Correlation Between Electra and Clal Industries
Can any of the company-specific risk be diversified away by investing in both Electra and Clal Industries at the same time? Although using a correlation coefficient on its own may not help to predict future stock returns, this module helps to understand the diversifiable risk of combining Electra and Clal Industries into the same portfolio, which is an essential part of the fundamental portfolio management process.
By analyzing existing cross correlation between Electra and Clal Industries and, you can compare the effects of market volatilities on Electra and Clal Industries and check how they will diversify away market risk if combined in the same portfolio for a given time horizon.
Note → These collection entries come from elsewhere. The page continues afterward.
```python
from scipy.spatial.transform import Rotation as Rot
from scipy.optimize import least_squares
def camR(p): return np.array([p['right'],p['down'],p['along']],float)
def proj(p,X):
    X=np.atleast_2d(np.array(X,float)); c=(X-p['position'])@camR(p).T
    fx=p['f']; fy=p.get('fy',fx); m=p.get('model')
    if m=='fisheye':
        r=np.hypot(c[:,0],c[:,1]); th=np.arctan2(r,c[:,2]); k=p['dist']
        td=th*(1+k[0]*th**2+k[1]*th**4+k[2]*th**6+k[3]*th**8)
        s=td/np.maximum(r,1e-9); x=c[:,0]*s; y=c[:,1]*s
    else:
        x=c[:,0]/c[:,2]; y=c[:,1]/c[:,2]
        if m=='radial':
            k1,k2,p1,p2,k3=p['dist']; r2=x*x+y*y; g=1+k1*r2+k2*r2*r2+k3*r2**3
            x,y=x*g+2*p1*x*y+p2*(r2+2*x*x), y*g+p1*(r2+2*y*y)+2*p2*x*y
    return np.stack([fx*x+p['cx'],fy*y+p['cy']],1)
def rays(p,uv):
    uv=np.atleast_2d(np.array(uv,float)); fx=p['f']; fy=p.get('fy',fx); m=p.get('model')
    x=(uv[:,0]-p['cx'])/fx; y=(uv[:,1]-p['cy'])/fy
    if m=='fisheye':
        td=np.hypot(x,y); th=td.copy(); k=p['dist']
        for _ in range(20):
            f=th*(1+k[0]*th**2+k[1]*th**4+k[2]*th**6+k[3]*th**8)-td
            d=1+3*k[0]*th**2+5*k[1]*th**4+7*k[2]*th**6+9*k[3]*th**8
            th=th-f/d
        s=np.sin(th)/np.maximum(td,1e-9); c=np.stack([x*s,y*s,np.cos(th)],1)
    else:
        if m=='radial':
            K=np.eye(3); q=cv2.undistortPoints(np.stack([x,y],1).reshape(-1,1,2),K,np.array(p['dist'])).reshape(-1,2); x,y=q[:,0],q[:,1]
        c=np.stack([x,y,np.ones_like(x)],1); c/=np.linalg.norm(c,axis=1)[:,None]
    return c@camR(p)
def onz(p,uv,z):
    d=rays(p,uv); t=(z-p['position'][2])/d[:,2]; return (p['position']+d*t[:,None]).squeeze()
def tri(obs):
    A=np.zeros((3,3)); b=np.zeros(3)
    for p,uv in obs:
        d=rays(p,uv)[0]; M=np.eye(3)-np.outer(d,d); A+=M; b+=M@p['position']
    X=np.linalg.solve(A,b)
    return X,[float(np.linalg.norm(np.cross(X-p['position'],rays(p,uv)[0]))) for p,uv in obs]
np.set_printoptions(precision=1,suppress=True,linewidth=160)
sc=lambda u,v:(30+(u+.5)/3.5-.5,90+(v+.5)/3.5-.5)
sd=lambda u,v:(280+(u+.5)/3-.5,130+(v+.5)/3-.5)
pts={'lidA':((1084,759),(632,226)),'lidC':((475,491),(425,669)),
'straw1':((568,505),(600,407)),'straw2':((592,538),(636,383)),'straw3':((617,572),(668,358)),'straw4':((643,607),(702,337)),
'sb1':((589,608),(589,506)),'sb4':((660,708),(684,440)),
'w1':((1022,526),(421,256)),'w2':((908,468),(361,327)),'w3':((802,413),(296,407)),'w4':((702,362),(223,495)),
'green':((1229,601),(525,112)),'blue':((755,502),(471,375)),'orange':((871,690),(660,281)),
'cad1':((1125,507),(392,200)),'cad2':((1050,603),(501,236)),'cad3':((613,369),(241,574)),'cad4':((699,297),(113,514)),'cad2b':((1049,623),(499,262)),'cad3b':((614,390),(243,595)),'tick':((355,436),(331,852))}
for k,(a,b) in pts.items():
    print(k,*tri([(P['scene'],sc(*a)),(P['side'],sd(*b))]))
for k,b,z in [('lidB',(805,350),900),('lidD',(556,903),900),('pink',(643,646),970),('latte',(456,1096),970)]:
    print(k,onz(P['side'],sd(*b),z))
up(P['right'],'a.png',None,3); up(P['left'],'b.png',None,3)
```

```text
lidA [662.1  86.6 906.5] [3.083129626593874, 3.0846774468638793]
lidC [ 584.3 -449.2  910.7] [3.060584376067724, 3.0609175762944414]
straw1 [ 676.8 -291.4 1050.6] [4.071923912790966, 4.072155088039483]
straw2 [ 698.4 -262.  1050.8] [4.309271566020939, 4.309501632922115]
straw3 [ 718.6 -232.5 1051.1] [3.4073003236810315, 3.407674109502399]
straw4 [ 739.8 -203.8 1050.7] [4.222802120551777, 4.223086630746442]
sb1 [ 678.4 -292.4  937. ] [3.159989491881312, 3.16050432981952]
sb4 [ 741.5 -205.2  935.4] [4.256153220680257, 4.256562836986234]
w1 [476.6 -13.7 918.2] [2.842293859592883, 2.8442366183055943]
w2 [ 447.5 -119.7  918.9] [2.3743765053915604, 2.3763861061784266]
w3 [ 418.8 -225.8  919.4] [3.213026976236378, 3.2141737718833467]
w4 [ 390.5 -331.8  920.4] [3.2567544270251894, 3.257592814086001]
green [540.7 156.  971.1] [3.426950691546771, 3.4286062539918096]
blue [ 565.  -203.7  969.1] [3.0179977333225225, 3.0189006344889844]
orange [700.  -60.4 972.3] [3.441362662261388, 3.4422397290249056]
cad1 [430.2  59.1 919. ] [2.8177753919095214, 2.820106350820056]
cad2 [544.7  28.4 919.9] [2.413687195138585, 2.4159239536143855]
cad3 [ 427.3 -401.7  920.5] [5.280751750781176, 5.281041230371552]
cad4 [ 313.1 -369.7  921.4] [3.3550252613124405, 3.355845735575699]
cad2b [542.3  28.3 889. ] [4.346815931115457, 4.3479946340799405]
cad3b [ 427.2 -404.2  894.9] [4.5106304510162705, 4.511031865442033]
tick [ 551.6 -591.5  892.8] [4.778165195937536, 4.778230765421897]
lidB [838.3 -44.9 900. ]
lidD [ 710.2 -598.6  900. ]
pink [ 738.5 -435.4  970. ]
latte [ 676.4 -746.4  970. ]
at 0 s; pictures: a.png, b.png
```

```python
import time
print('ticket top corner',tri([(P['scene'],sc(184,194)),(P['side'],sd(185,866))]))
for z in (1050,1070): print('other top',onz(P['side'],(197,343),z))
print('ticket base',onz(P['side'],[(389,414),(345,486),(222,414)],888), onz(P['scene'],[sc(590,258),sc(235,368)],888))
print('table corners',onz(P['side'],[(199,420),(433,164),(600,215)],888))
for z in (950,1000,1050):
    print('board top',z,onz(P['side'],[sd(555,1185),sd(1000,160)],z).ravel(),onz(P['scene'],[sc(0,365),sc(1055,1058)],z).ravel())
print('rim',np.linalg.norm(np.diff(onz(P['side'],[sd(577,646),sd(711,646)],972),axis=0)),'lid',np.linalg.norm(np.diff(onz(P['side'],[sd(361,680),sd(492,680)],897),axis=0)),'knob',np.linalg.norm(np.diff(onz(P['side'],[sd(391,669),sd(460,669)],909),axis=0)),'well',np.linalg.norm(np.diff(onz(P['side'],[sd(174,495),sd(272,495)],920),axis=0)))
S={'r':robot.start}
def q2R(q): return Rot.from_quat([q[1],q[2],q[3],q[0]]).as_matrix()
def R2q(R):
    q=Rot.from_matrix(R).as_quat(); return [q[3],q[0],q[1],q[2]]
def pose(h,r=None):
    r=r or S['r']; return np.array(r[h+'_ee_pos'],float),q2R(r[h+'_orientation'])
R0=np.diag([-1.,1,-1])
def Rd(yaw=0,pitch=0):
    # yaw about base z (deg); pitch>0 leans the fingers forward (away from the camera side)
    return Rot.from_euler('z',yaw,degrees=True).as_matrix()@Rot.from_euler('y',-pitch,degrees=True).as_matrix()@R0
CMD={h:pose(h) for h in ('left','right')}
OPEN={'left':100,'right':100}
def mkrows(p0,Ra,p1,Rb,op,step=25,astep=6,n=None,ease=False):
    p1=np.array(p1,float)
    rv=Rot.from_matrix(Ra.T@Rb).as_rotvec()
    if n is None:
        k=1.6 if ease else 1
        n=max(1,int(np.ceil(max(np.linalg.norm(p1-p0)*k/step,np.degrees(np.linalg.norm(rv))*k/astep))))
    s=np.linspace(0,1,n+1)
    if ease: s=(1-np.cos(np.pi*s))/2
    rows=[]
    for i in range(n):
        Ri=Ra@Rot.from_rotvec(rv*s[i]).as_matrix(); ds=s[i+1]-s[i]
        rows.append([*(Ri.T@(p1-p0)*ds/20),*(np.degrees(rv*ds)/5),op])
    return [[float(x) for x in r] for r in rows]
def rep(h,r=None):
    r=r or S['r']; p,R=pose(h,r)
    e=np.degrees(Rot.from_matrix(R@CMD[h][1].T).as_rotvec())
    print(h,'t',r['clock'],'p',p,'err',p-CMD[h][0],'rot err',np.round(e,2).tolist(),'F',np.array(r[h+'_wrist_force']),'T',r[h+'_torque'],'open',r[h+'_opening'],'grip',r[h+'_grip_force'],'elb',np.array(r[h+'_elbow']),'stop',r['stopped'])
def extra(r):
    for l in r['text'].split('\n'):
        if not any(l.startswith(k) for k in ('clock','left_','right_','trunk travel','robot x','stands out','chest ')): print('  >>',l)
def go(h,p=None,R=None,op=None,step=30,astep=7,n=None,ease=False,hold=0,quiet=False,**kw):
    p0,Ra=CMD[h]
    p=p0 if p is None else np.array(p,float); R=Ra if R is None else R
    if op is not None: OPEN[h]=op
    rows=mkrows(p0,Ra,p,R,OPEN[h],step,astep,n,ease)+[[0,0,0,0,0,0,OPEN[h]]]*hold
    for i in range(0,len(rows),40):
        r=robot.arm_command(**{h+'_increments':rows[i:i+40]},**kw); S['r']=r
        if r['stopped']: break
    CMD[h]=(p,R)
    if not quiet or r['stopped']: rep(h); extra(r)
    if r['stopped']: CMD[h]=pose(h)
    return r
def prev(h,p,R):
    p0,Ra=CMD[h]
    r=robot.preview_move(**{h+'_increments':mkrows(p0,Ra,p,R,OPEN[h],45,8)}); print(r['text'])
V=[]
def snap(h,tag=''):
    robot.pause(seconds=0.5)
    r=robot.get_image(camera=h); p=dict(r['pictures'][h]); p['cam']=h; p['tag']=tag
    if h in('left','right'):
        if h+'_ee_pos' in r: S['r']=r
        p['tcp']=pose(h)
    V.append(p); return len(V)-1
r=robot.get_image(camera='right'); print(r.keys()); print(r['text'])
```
You can also utilize pair trading strategies of matching a long position in Electra with a short position of Clal Industries. Check out your portfolio center. Please also check ongoing floating volatility patterns of Electra and Clal Industries.
Diversification Opportunities for Electra and Clal Industries
0.89 | Correlation Coefficient |
Very poor diversification
The 3 months correlation between Electra and Clal is 0.89. Overlapping area represents the amount of risk that can be diversified away by holding Electra and Clal Industries and in the same portfolio, assuming nothing else is changed. The correlation between historical prices or returns on Clal Industries and Electra is a relative statistical measure of the degree to which these equity instruments tend to move together. The correlation coefficient measures the extent to which returns on Electra are associated (or correlated) with Clal Industries. Values of the correlation coefficient range from -1 to +1, where. The correlation of zero (0) is possible when the price movement of Clal Industries has no effect on the direction of Electra i.e., Electra and Clal Industries go up and down completely randomly.
Pair Corralation between Electra and Clal Industries
Assuming the 90 days trading horizon Electra is expected to generate 1.15 times less return on investment than Clal Industries. But when comparing it to its historical volatility, Electra is 1.09 times less risky than Clal Industries. It trades about 0.02 of its potential returns per unit of risk. Clal Industries and is currently generating about 0.02 of returns per unit of risk over similar time horizon. If you would invest 204,500 in Clal Industries and on September 3, 2024 and sell it today you would earn a total of 13,400 from holding Clal Industries and or generate 6.55% return on investment over 90 days.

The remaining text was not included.